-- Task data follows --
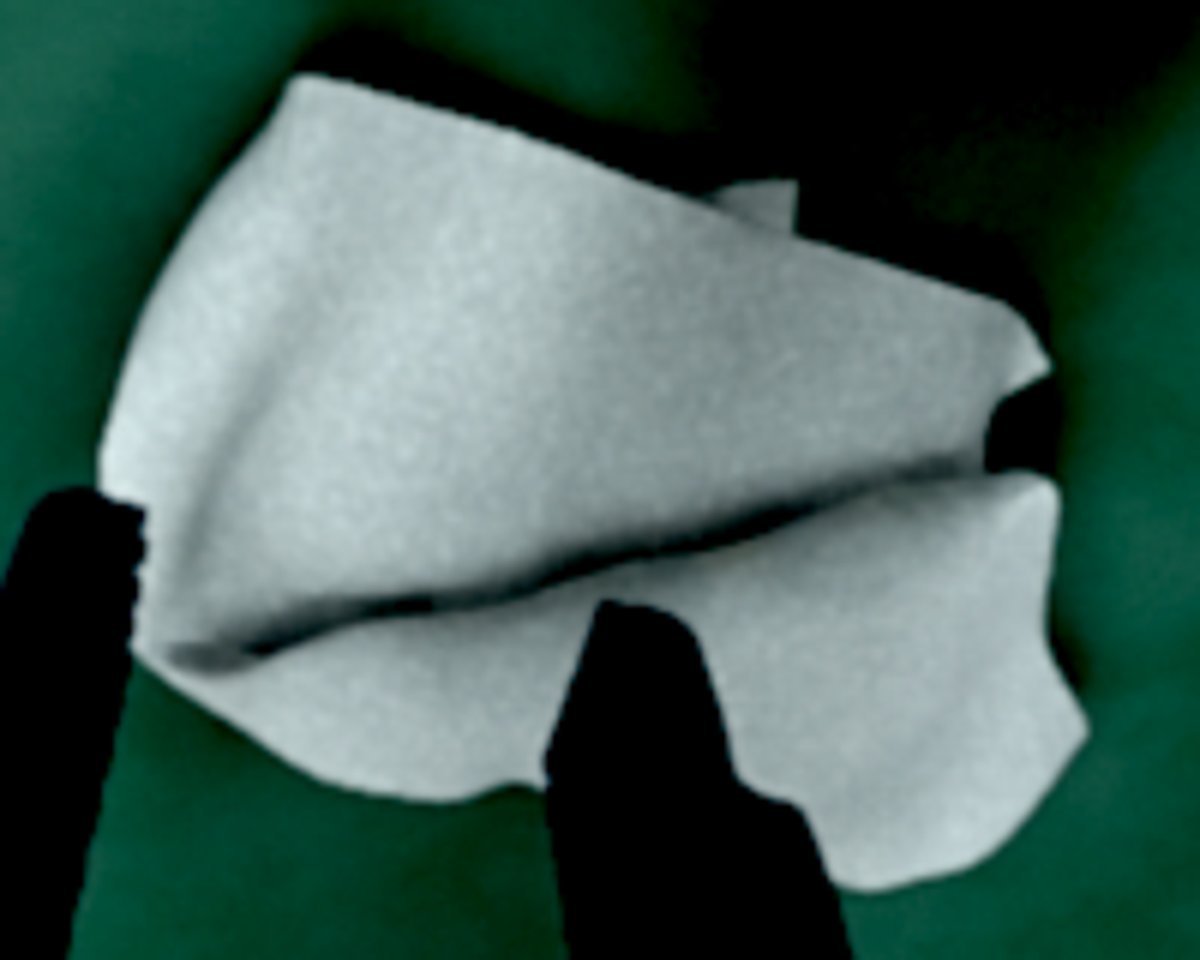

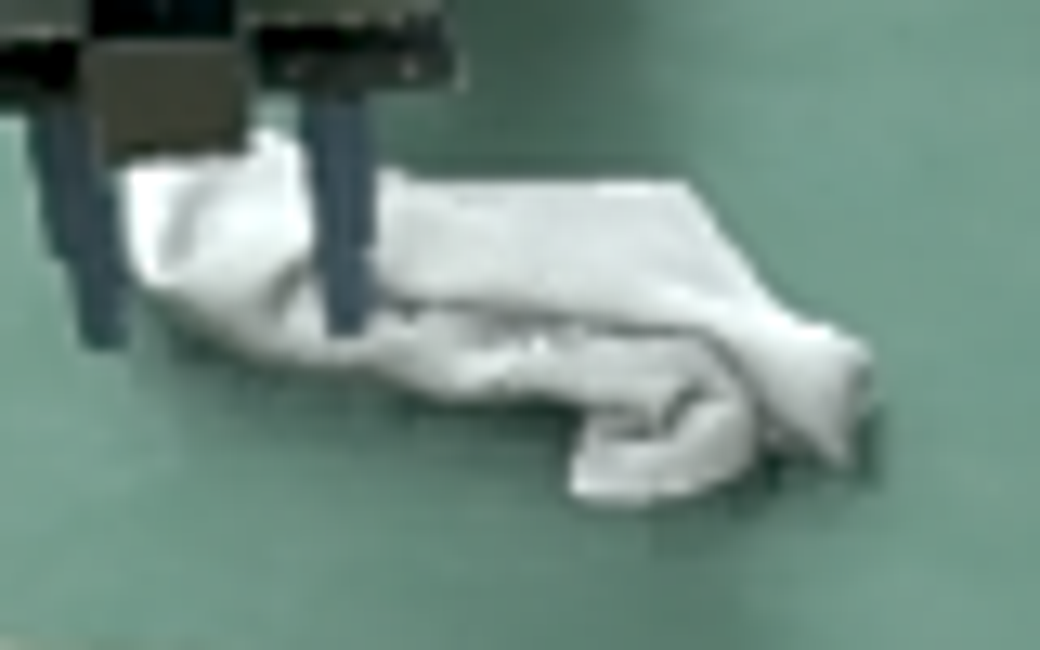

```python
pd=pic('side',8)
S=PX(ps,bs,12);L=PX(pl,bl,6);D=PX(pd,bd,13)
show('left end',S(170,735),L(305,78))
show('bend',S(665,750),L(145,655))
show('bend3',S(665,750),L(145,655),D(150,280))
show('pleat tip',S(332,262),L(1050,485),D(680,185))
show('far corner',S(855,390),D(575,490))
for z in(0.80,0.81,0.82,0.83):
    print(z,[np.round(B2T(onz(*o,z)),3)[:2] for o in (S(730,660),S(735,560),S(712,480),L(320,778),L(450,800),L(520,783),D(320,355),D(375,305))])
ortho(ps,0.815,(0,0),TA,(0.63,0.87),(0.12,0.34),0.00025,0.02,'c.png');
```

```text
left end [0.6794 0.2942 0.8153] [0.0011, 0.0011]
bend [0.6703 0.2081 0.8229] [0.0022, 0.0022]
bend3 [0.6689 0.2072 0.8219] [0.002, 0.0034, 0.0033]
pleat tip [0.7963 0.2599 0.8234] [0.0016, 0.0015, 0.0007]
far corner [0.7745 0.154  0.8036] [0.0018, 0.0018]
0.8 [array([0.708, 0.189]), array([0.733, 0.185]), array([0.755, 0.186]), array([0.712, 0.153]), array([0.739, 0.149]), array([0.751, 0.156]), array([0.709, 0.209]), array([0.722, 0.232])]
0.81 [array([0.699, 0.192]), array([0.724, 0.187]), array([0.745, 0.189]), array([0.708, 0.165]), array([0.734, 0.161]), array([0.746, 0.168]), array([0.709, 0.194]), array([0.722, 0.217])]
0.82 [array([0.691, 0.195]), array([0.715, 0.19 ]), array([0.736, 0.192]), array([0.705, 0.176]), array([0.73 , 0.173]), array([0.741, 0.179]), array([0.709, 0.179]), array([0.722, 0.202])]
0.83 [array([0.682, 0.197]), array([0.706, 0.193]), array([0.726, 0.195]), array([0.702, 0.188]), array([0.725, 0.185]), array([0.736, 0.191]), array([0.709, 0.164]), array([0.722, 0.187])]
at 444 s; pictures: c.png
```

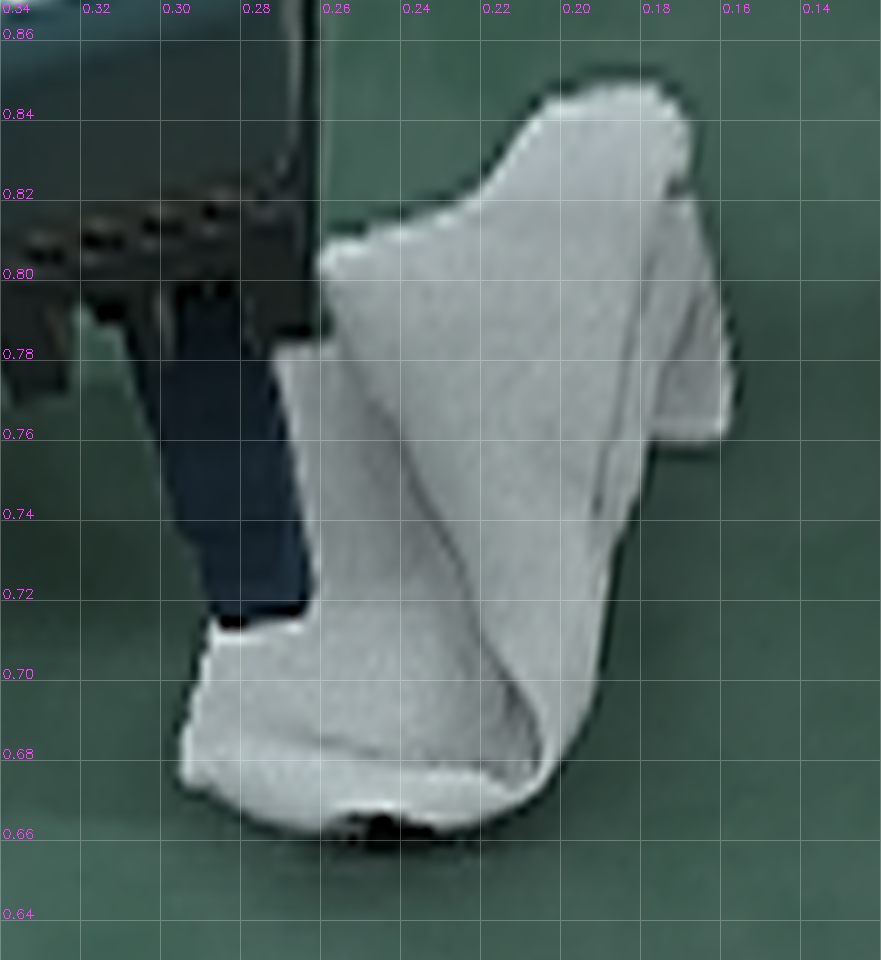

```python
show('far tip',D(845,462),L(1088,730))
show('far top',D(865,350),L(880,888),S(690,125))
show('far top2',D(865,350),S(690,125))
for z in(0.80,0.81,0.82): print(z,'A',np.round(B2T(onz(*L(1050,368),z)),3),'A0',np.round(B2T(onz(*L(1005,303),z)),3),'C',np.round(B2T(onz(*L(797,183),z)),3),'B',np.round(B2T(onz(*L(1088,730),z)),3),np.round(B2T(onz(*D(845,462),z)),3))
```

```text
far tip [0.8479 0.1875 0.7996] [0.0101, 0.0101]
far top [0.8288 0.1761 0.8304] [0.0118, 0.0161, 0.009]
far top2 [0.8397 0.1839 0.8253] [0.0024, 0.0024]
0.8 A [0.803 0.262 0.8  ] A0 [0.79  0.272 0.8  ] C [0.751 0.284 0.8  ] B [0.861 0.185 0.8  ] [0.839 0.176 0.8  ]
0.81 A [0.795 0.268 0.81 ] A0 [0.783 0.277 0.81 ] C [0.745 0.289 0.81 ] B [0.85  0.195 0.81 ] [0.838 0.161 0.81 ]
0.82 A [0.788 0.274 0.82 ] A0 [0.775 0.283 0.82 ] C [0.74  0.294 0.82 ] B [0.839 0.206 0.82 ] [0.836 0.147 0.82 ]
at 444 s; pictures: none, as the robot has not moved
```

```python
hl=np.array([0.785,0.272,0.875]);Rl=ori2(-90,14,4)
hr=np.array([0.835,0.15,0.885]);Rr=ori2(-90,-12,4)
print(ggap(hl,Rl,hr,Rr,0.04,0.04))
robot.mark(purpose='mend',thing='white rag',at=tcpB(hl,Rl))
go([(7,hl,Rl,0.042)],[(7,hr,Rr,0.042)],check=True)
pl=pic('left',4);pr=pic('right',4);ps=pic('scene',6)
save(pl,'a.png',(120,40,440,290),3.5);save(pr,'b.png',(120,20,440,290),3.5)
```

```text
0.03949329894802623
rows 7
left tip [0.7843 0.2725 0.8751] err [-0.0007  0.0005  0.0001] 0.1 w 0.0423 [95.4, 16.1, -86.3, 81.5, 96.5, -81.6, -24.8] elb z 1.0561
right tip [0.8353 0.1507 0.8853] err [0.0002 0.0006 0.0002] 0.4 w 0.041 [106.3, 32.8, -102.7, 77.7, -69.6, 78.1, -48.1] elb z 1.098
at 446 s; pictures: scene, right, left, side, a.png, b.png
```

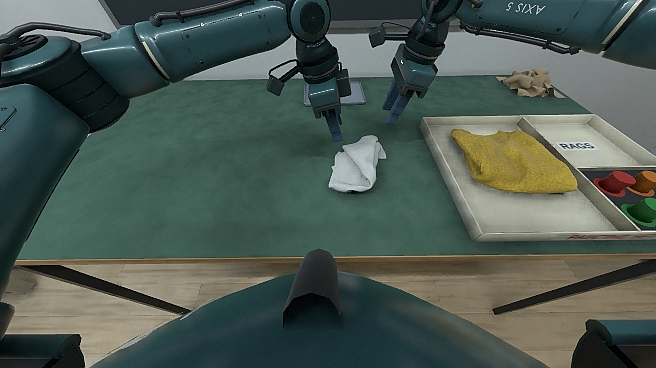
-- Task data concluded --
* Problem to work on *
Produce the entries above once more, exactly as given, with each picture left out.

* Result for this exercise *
```python
pd=pic('side',8)
S=PX(ps,bs,12);L=PX(pl,bl,6);D=PX(pd,bd,13)
show('left end',S(170,735),L(305,78))
show('bend',S(665,750),L(145,655))
show('bend3',S(665,750),L(145,655),D(150,280))
show('pleat tip',S(332,262),L(1050,485),D(680,185))
show('far corner',S(855,390),D(575,490))
for z in(0.80,0.81,0.82,0.83):
    print(z,[np.round(B2T(onz(*o,z)),3)[:2] for o in (S(730,660),S(735,560),S(712,480),L(320,778),L(450,800),L(520,783),D(320,355),D(375,305))])
ortho(ps,0.815,(0,0),TA,(0.63,0.87),(0.12,0.34),0.00025,0.02,'c.png');
```

```text
left end [0.6794 0.2942 0.8153] [0.0011, 0.0011]
bend [0.6703 0.2081 0.8229] [0.0022, 0.0022]
bend3 [0.6689 0.2072 0.8219] [0.002, 0.0034, 0.0033]
pleat tip [0.7963 0.2599 0.8234] [0.0016, 0.0015, 0.0007]
far corner [0.7745 0.154  0.8036] [0.0018, 0.0018]
0.8 [array([0.708, 0.189]), array([0.733, 0.185]), array([0.755, 0.186]), array([0.712, 0.153]), array([0.739, 0.149]), array([0.751, 0.156]), array([0.709, 0.209]), array([0.722, 0.232])]
0.81 [array([0.699, 0.192]), array([0.724, 0.187]), array([0.745, 0.189]), array([0.708, 0.165]), array([0.734, 0.161]), array([0.746, 0.168]), array([0.709, 0.194]), array([0.722, 0.217])]
0.82 [array([0.691, 0.195]), array([0.715, 0.19 ]), array([0.736, 0.192]), array([0.705, 0.176]), array([0.73 , 0.173]), array([0.741, 0.179]), array([0.709, 0.179]), array([0.722, 0.202])]
0.83 [array([0.682, 0.197]), array([0.706, 0.193]), array([0.726, 0.195]), array([0.702, 0.188]), array([0.725, 0.185]), array([0.736, 0.191]), array([0.709, 0.164]), array([0.722, 0.187])]
at 444 s; pictures: c.png
```


```python
show('far tip',D(845,462),L(1088,730))
show('far top',D(865,350),L(880,888),S(690,125))
show('far top2',D(865,350),S(690,125))
for z in(0.80,0.81,0.82): print(z,'A',np.round(B2T(onz(*L(1050,368),z)),3),'A0',np.round(B2T(onz(*L(1005,303),z)),3),'C',np.round(B2T(onz(*L(797,183),z)),3),'B',np.round(B2T(onz(*L(1088,730),z)),3),np.round(B2T(onz(*D(845,462),z)),3))
```

```text
far tip [0.8479 0.1875 0.7996] [0.0101, 0.0101]
far top [0.8288 0.1761 0.8304] [0.0118, 0.0161, 0.009]
far top2 [0.8397 0.1839 0.8253] [0.0024, 0.0024]
0.8 A [0.803 0.262 0.8  ] A0 [0.79  0.272 0.8  ] C [0.751 0.284 0.8  ] B [0.861 0.185 0.8  ] [0.839 0.176 0.8  ]
0.81 A [0.795 0.268 0.81 ] A0 [0.783 0.277 0.81 ] C [0.745 0.289 0.81 ] B [0.85  0.195 0.81 ] [0.838 0.161 0.81 ]
0.82 A [0.788 0.274 0.82 ] A0 [0.775 0.283 0.82 ] C [0.74  0.294 0.82 ] B [0.839 0.206 0.82 ] [0.836 0.147 0.82 ]
at 444 s; pictures: none, as the robot has not moved
```

```python
hl=np.array([0.785,0.272,0.875]);Rl=ori2(-90,14,4)
hr=np.array([0.835,0.15,0.885]);Rr=ori2(-90,-12,4)
print(ggap(hl,Rl,hr,Rr,0.04,0.04))
robot.mark(purpose='mend',thing='white rag',at=tcpB(hl,Rl))
go([(7,hl,Rl,0.042)],[(7,hr,Rr,0.042)],check=True)
pl=pic('left',4);pr=pic('right',4);ps=pic('scene',6)
save(pl,'a.png',(120,40,440,290),3.5);save(pr,'b.png',(120,20,440,290),3.5)
```

```text
0.03949329894802623
rows 7
left tip [0.7843 0.2725 0.8751] err [-0.0007  0.0005  0.0001] 0.1 w 0.0423 [95.4, 16.1, -86.3, 81.5, 96.5, -81.6, -24.8] elb z 1.0561
right tip [0.8353 0.1507 0.8853] err [0.0002 0.0006 0.0002] 0.4 w 0.041 [106.3, 32.8, -102.7, 77.7, -69.6, 78.1, -48.1] elb z 1.098
at 446 s; pictures: scene, right, left, side, a.png, b.png
```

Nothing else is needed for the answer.